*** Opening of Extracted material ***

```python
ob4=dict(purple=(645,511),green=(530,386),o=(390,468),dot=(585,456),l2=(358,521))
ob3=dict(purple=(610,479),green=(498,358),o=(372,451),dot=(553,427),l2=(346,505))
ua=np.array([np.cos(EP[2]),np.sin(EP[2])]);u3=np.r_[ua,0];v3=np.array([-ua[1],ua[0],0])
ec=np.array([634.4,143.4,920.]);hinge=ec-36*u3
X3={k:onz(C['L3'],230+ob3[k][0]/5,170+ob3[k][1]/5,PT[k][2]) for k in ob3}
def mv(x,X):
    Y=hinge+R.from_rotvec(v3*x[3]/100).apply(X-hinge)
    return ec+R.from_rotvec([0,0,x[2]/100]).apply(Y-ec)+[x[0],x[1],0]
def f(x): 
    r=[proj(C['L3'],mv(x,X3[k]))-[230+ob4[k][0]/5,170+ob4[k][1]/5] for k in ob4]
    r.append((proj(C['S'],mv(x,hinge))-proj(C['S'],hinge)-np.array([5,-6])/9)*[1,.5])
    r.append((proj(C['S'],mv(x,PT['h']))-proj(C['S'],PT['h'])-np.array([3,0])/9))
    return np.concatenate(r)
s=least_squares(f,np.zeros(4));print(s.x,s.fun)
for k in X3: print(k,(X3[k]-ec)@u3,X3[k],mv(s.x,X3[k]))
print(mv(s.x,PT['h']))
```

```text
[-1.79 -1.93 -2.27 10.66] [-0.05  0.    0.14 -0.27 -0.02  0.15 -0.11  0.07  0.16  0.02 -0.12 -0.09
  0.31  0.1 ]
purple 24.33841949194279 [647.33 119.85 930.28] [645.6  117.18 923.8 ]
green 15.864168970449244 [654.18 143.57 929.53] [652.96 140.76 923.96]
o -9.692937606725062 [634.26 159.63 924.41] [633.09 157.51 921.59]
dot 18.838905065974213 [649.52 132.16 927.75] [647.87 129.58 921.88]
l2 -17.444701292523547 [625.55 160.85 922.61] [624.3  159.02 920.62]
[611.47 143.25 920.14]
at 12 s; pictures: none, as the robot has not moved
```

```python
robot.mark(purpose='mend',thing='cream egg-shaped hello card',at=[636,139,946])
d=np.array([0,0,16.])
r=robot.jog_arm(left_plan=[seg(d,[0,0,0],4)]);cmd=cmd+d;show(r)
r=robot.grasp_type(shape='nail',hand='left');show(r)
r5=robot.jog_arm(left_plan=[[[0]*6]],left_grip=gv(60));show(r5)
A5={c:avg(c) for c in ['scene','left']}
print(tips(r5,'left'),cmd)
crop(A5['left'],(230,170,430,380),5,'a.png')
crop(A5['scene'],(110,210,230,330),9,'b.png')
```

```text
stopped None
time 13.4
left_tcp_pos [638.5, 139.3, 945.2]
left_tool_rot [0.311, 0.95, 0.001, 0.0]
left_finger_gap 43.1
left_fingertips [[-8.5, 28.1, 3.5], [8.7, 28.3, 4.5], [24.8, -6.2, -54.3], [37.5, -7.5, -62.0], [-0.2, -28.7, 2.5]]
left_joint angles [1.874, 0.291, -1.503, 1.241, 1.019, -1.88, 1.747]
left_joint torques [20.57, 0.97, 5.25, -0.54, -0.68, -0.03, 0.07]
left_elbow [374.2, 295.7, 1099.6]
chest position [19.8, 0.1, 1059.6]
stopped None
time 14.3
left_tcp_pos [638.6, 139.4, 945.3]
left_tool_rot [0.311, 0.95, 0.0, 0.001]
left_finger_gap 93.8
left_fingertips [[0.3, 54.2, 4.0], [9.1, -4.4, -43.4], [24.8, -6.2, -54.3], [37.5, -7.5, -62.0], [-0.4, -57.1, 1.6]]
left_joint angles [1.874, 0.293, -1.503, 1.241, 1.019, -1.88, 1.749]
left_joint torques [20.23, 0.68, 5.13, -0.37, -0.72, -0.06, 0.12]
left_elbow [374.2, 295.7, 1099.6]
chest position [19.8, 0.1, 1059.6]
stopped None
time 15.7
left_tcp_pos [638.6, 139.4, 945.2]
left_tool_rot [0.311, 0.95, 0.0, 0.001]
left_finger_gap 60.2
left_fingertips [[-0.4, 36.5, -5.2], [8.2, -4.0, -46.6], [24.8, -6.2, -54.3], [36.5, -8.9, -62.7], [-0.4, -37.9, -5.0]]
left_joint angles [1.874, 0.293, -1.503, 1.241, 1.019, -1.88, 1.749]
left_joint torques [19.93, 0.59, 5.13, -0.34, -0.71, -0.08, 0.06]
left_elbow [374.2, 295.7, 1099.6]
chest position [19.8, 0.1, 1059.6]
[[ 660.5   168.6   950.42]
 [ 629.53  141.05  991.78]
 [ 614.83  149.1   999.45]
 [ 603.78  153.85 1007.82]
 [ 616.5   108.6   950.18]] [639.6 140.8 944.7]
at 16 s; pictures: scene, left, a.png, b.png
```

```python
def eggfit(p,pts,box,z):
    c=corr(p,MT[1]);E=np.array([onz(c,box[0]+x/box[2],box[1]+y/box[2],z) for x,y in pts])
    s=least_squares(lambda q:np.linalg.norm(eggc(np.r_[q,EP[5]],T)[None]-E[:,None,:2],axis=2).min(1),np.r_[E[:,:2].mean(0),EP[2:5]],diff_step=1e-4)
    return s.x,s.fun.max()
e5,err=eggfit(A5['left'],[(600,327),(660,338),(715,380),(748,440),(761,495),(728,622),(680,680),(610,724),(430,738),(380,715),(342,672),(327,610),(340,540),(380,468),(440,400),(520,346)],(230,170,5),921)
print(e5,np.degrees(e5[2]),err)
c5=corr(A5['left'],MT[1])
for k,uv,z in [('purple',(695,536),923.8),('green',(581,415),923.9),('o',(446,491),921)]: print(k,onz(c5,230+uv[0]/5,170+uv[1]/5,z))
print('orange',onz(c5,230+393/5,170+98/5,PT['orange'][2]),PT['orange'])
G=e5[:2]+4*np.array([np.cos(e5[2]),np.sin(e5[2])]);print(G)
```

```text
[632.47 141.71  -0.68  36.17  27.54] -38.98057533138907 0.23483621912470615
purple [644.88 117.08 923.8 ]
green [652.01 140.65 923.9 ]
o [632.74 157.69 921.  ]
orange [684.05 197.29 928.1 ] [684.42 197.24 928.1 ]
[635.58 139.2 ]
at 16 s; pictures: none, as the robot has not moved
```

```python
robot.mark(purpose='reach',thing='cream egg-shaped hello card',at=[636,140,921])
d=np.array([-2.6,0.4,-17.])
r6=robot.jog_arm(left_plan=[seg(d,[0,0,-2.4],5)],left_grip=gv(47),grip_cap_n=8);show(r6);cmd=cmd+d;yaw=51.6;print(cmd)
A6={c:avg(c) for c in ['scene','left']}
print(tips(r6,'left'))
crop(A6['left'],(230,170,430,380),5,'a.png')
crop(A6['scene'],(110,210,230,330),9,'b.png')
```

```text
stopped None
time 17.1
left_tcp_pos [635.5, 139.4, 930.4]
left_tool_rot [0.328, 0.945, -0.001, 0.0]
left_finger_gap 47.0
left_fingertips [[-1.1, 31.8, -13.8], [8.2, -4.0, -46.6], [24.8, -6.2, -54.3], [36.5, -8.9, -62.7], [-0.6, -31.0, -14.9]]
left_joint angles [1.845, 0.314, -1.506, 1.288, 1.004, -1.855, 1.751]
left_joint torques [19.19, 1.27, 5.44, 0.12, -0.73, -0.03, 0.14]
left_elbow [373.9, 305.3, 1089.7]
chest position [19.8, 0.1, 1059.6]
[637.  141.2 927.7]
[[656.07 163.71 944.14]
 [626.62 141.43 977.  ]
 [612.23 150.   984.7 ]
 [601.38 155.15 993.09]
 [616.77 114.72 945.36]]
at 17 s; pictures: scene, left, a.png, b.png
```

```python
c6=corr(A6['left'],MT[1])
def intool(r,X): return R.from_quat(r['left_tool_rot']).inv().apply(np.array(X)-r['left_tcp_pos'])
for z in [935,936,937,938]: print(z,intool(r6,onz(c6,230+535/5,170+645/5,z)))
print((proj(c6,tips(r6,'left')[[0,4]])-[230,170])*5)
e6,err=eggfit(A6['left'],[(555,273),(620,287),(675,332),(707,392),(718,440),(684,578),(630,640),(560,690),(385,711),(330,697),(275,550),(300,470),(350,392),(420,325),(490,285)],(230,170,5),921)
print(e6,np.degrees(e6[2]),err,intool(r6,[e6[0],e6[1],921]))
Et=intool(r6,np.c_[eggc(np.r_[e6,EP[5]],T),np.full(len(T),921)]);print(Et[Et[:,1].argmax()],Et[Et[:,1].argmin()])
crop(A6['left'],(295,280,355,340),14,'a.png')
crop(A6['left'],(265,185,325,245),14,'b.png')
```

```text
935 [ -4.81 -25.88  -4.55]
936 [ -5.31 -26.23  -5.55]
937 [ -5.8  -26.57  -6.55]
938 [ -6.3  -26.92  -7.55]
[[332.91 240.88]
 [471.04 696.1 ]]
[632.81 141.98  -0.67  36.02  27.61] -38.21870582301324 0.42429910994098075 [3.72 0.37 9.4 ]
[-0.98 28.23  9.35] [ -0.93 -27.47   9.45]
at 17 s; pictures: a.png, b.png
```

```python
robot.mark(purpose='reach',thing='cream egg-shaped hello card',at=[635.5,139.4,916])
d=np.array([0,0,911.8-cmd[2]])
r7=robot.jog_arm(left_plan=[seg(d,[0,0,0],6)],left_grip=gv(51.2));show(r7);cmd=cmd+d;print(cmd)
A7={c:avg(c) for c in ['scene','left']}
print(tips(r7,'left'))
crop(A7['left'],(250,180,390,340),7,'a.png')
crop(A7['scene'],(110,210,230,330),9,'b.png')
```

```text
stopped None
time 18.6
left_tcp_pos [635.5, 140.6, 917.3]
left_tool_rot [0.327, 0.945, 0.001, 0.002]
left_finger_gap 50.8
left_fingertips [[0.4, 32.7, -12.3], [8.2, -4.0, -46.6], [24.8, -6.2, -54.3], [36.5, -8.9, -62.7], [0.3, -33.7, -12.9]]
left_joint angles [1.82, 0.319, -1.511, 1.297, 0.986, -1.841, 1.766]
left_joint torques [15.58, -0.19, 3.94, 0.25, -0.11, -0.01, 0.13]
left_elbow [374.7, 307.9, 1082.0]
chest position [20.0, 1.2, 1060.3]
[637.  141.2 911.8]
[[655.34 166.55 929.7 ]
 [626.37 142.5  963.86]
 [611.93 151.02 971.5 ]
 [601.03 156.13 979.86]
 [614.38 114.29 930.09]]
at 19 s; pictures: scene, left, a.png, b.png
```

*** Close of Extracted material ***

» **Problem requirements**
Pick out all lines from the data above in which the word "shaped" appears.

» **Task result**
robot.mark(purpose='mend',thing='cream egg-shaped hello card',at=[636,139,946])
robot.mark(purpose='reach',thing='cream egg-shaped hello card',at=[636,140,921])
robot.mark(purpose='reach',thing='cream egg-shaped hello card',at=[635.5,139.4,916])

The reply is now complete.